One upshot of this architecture, Kirsch shows us, is that it enables a cross-device audit trail – a way for anyone, from anywhere, to see who has logged in as him from which device. Kirsch demonstrated for us a situation where a user can remotely disassociate a device that has been utilized to log onto services with OneID. Alternately, a device can be remotely registered into OneID by way of a pairing process that resembles logging in a Bluetooth device. This way, only permitted devices may be allowed to log in as particular people.

Ping Identity PingOne

We’ve covered PingFederate, Ping Identity’s federation system, previously in ReadWriteWeb. Since then, the company has inaugurated its new cloud-based identity platform, PingOne, which may or may not be federation by the traditional definition.

PingOne is a cloud-based implementation of the company’s adaptive federation scheme, and it challenges the notion put forth earlier that the component that communicates identity must exist inside the firewall. The new service truly is a service by the new, cloud-oriented standard – literally a RESTful API. Enterprises that already utilize a SAML security infrastructure can simply assert their existing identities to PingOne; otherwise, as Jonathan Buckley, Ping’s VP for on-demand business, tells us, Ping provides alternate tools through which existing apps are effectively rerouted to PingOne for identity.

“You don’t even need hardware, software – you don’t even need to know what SAML stands for,” says Buckley. “However you connect to it, PingOne multiplexes that assertion such that you can connect once and be able to reach many customers or applications. This is where the cost and complexity of federation held back standards-based federation from penetrating meaningfully into the mid-market in the past couple of years.”

While very large organizations have already supported the SAML standard, and continue to, Buckley says that in cases where 100 or more connections are made simultaneously, on-premise federation can be too tasking. “In the end, we found our biggest customers said, ‘I would like to make these ten directly, but is there a way I can get out of doing the one-to-one-to-one-to-one networking for all these departmental applications, or for my customer applications?’ And that’s where PingOne comes in.

The upshot of this new scheme is a feature called CloudDesktop, which effectively extends identities for multiple popular cloud apps onto a control panel that can be accessed from iPads. Here, the desktop provides the single sign-on system. But as Ping’s director of product management, Sateesh Narahari, tells us, it’s up to the administrator to enable each user’s paths to enterprise apps, putting IT back in control.

“The way PingOne solves the problem of one-to-one connections is through multiplexing by using SAML,” says Narahari. “The task of multiplexing and managing connections is something that the administrator does.” When the admin does set up connections to 100 different SaaS vendors, each one requests a different set of attributes. The admin can use the PingOne console, he explains, to define each attribute set. The end result is “an easily consumable cloud desktop that’s built for the cloud generation,” that the admin can designate for specific employees. “End users do not need to know that those connections are multiplexed connections.”
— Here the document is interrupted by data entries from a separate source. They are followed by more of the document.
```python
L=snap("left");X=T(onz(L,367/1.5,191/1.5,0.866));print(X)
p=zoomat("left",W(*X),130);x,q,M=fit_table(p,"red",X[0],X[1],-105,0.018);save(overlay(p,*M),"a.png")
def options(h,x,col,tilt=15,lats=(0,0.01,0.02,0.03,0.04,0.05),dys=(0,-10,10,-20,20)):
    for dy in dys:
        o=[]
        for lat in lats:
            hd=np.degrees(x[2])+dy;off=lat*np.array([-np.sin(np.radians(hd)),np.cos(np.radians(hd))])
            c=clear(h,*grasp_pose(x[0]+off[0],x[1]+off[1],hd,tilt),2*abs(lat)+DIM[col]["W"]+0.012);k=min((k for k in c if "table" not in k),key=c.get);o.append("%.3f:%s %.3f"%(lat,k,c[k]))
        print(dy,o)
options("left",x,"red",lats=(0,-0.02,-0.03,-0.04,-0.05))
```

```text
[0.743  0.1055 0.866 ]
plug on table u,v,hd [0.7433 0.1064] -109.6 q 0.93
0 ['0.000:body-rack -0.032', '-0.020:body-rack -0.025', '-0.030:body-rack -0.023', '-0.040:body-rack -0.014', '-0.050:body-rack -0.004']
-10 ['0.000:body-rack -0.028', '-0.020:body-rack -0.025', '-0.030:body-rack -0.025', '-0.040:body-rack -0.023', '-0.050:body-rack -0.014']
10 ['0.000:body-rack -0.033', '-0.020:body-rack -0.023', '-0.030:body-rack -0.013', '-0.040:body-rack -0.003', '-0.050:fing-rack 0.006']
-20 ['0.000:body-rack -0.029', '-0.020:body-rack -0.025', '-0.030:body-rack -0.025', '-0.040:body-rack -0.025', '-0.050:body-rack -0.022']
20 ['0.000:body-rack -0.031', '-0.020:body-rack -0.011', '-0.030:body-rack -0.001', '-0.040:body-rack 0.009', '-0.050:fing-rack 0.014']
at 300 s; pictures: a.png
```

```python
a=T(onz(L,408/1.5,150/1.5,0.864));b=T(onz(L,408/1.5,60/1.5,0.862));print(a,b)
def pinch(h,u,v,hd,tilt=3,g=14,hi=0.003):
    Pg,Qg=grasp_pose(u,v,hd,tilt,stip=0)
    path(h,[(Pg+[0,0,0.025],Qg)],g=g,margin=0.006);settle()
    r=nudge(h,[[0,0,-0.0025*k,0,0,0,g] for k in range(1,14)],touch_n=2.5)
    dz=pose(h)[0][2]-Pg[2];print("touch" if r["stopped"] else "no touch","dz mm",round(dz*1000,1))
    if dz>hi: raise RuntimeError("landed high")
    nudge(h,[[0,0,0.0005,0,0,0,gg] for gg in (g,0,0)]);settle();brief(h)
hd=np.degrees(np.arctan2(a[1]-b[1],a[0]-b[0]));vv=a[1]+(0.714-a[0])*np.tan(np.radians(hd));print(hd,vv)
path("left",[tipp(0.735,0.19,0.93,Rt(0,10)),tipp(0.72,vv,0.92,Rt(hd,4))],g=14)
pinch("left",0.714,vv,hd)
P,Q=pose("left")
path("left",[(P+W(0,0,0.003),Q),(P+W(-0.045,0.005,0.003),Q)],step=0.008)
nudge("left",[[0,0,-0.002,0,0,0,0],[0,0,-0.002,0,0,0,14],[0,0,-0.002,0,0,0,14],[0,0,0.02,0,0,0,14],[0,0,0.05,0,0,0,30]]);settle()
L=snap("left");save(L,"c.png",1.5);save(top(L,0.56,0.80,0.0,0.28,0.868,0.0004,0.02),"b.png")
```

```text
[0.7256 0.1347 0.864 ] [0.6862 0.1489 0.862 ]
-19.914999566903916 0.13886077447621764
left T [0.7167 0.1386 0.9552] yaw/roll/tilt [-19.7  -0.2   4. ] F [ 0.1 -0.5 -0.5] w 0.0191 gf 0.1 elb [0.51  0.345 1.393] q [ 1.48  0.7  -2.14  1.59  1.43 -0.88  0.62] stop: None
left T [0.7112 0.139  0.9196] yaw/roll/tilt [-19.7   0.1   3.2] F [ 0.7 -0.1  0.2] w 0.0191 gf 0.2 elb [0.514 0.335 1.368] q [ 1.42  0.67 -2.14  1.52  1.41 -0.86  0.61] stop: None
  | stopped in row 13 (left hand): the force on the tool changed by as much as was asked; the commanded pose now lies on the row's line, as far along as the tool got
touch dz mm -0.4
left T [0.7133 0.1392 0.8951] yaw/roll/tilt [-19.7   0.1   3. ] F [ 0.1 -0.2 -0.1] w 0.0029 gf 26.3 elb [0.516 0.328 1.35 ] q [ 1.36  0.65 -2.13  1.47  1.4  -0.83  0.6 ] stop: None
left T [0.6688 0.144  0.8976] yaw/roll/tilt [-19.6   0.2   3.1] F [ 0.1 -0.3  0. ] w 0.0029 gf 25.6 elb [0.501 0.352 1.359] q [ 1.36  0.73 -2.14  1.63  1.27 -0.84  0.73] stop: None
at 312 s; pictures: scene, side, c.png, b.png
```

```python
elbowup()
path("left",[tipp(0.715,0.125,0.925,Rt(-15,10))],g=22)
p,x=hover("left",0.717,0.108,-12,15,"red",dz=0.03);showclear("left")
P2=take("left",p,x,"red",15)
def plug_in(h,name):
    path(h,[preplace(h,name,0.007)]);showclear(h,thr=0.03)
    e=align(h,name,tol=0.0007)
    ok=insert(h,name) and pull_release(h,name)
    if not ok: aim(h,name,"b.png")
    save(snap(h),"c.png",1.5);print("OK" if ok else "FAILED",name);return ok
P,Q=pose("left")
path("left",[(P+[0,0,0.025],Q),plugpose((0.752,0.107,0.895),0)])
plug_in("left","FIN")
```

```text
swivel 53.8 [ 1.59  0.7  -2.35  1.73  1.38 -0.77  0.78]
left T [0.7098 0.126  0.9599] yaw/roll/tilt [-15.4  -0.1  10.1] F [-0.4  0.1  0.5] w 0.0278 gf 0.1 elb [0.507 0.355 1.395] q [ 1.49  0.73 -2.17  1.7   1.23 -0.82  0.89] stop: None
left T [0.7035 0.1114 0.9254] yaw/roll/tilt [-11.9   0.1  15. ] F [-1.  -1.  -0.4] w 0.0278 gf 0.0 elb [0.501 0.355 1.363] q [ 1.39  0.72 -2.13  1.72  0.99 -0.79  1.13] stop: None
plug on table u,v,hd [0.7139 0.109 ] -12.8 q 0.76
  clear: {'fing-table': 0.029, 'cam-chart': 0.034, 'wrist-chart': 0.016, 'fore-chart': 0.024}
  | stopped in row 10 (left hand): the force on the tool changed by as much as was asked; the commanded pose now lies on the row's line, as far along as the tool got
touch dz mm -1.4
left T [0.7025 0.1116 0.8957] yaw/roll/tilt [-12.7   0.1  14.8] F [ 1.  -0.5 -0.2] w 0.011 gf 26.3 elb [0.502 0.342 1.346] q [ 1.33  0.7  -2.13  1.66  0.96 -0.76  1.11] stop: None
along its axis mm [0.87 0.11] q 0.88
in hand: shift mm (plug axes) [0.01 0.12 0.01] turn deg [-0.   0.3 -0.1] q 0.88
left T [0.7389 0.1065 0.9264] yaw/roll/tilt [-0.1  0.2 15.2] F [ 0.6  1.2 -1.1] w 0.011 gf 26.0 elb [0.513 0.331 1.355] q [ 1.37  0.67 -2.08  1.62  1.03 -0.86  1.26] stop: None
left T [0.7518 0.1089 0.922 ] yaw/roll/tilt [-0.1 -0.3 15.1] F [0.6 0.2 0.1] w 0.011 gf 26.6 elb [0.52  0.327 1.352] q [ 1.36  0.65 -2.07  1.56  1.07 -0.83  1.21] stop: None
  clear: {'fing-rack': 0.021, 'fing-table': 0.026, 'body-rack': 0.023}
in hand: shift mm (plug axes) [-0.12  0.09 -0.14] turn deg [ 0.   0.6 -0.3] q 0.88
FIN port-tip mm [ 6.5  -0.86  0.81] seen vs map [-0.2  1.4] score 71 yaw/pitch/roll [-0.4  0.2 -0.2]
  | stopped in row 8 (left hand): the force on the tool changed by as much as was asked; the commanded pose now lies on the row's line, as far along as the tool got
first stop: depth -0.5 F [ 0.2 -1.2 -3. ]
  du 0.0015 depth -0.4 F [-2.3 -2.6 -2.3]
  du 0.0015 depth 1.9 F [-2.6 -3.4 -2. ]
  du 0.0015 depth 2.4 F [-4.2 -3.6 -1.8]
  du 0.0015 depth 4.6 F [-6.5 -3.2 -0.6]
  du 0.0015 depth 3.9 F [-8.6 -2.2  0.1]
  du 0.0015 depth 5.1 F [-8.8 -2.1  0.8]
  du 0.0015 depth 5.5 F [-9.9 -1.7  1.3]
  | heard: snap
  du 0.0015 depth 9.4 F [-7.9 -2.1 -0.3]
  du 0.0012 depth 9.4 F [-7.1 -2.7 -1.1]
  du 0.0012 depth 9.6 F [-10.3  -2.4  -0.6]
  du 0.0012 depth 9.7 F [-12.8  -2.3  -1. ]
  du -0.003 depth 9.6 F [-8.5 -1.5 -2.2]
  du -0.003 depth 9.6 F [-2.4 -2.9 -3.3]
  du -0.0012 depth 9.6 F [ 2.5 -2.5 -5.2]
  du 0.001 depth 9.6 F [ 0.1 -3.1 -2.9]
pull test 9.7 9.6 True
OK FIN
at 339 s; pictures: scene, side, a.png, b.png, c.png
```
“With PingOne,” remarks Buckley, “we said, ‘How is it that we can drive towards a sort of Fisher-Price simplicity?’ In IT, everybody attempts that… But with our 49 beta customers, it seems that we’ve dramatically driven down the time to implement and the sophistication required to grok what is going on and then implement it for the company. You can stick with standards, stick with best practices, and leverage technology to make things simpler, versus putting time into developing a password vaulting solution – which we’ve always been tempted to do, because sometimes things are hard. And then we found a way to have… better security, better convenience, without so much of the hassle for that mid-market company.”